Ответ дяди прозвучал приглушенно и неясно; я не разобрал слов. Алиса спросила настойчиво:
-- Ну скажи, очень замечательным?
Ответ такой же невнятный; затем снова голос Алисы:
-- А правда Жером умный?
Как же я мог удержаться и не прислушаться?.. Но нет, по-прежнему неразборчиво. Вновь она:
-- Как ты думаешь, он может стать замечательным человеком?
Тут голос дяди наконец-то сделался погромче:
-- Доченька, прежде я бы все-таки хотел узнать, кого ты называешь замечательным. Ведь можно быть замечательнейшим человеком, и это никому не будет заметно, я имею в виду глаза людские... замечательнейшим в глазах Божьих.
-- Я именно так и понимаю это слово, -- сказала Алиса.
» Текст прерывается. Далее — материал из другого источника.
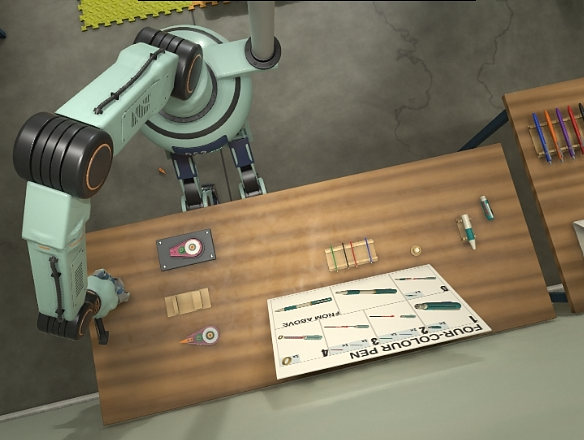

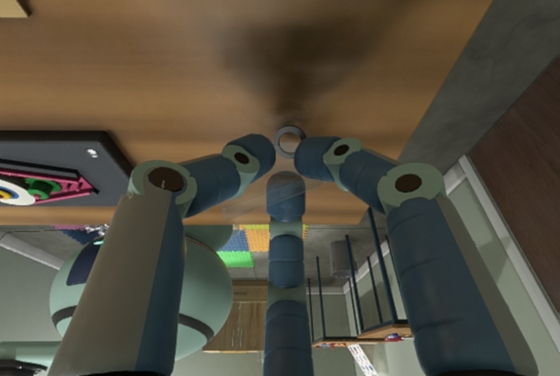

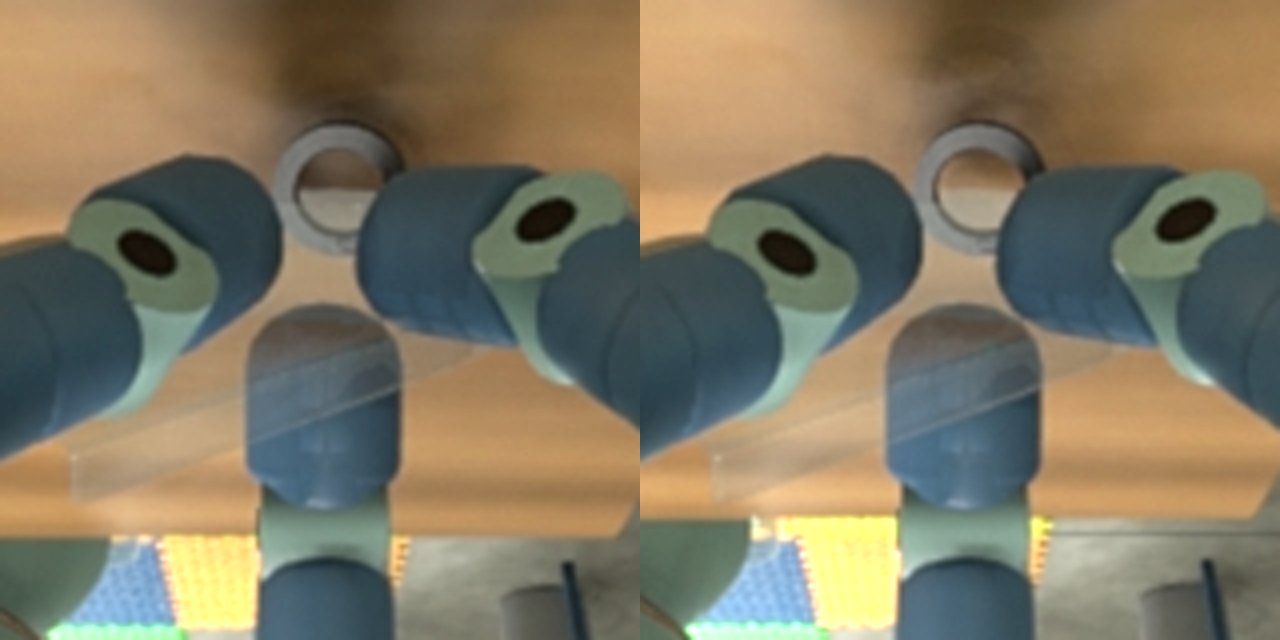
-- Ну а к тому же... разве можно знать заранее? Он еще так молод... Разумеется, у него прекрасные задатки, но одного этого недостаточно...
-- Что же еще нужно?
-- Что я могу тебе ответить, доченька? И доверие нужно, и поддержка, и любовь...
-- А что ты называешь поддержкой? -- прервала его Алиса.
-- Привязанность и уважение к любимому человеку... чего мне так не хватало, -- с грустью ответил дядя; затем голоса окончательно стихли вдали.
Во время вечерней молитвы я все терзался своей невольной бестактностью и дал себе слово завтра же признаться кузине. Возможно, к этому решению примешивалось и желание узнать что-нибудь еще из их разговора.
На следующий день в ответ на первые же мои слова она произнесла:
-- Но Жером, ведь подслушивать -- это очень дурно. Ты должен был нас предупредить или уйти.
-- Уверяю тебя, я не подслушивал... просто я нечаянно услышал... Вы же проходили мимо.
-- Мы шли очень медленно.
-- Да, но слышно было очень плохо. А потом и вовсе ничего... Скажи, что тебе ответил дядя, когда ты спросила, что еще нужно?
-- Жером, -- рассмеялась она, -- ты же все прекрасно слышал! Просто тебе хочется, чтобы я это повторила.
-- Уверяю тебя, я расслышал только первые слова... когда он говорил о доверии и о любви.
-- Потом он сказал, что нужно еще много всего другого.
-- А ты что ответила?
Она вдруг посерьезнела:
-- Когда он сказал, что в жизни нужна поддержка, я ответила, что у тебя есть мать.
-- Ах, Алиса, ты же знаешь, что она не всегда будет со мной... Да и потом это совсем разные вещи...
Она опустила глаза.
-- Он мне сказал тоже самое.
Весь дрожа, я вязл ее за руку.
-- Чего бы я ни добился в жизни, знай, что это ради тебя одной.